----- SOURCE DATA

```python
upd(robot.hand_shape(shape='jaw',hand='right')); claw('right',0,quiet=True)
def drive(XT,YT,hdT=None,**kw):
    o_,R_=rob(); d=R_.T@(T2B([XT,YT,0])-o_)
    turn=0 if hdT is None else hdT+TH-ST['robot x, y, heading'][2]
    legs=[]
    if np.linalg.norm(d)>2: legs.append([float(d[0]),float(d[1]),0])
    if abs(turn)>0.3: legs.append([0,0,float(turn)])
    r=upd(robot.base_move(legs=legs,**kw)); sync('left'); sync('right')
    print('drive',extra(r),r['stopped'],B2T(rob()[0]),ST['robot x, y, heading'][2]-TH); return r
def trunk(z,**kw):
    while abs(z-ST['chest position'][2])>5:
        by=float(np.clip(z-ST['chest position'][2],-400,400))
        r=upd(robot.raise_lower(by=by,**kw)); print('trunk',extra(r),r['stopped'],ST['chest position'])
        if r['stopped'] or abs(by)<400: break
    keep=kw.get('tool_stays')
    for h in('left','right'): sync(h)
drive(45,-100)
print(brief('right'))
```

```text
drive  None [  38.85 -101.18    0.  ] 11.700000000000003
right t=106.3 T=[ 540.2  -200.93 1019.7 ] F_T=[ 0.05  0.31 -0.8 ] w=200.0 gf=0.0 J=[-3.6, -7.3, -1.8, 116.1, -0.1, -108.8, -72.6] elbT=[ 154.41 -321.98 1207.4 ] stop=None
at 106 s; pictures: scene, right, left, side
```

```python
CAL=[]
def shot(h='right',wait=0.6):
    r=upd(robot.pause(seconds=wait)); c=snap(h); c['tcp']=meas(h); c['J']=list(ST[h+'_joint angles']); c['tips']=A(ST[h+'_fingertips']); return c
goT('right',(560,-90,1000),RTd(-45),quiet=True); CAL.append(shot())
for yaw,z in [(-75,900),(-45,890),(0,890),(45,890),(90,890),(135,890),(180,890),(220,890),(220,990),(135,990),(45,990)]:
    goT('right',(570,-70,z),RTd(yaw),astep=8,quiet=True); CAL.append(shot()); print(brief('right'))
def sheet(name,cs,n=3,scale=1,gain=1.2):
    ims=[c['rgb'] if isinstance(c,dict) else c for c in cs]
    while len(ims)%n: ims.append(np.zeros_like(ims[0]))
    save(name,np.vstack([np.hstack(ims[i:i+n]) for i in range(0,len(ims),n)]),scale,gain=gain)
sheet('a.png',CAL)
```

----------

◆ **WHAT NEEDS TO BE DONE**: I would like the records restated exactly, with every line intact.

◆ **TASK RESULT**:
```python
upd(robot.hand_shape(shape='jaw',hand='right')); claw('right',0,quiet=True)
def drive(XT,YT,hdT=None,**kw):
    o_,R_=rob(); d=R_.T@(T2B([XT,YT,0])-o_)
    turn=0 if hdT is None else hdT+TH-ST['robot x, y, heading'][2]
    legs=[]
    if np.linalg.norm(d)>2: legs.append([float(d[0]),float(d[1]),0])
    if abs(turn)>0.3: legs.append([0,0,float(turn)])
    r=upd(robot.base_move(legs=legs,**kw)); sync('left'); sync('right')
    print('drive',extra(r),r['stopped'],B2T(rob()[0]),ST['robot x, y, heading'][2]-TH); return r
def trunk(z,**kw):
    while abs(z-ST['chest position'][2])>5:
        by=float(np.clip(z-ST['chest position'][2],-400,400))
        r=upd(robot.raise_lower(by=by,**kw)); print('trunk',extra(r),r['stopped'],ST['chest position'])
        if r['stopped'] or abs(by)<400: break
    keep=kw.get('tool_stays')
    for h in('left','right'): sync(h)
drive(45,-100)
print(brief('right'))
```

```text
drive  None [  38.85 -101.18    0.  ] 11.700000000000003
right t=106.3 T=[ 540.2  -200.93 1019.7 ] F_T=[ 0.05  0.31 -0.8 ] w=200.0 gf=0.0 J=[-3.6, -7.3, -1.8, 116.1, -0.1, -108.8, -72.6] elbT=[ 154.41 -321.98 1207.4 ] stop=None
at 106 s; pictures: scene, right, left, side
```

```python
CAL=[]
def shot(h='right',wait=0.6):
    r=upd(robot.pause(seconds=wait)); c=snap(h); c['tcp']=meas(h); c['J']=list(ST[h+'_joint angles']); c['tips']=A(ST[h+'_fingertips']); return c
goT('right',(560,-90,1000),RTd(-45),quiet=True); CAL.append(shot())
for yaw,z in [(-75,900),(-45,890),(0,890),(45,890),(90,890),(135,890),(180,890),(220,890),(220,990),(135,990),(45,990)]:
    goT('right',(570,-70,z),RTd(yaw),astep=8,quiet=True); CAL.append(shot()); print(brief('right'))
def sheet(name,cs,n=3,scale=1,gain=1.2):
    ims=[c['rgb'] if isinstance(c,dict) else c for c in cs]
    while len(ims)%n: ims.append(np.zeros_like(ims[0]))
    save(name,np.vstack([np.hstack(ims[i:i+n]) for i in range(0,len(ims),n)]),scale,gain=gain)
sheet('a.png',CAL)
```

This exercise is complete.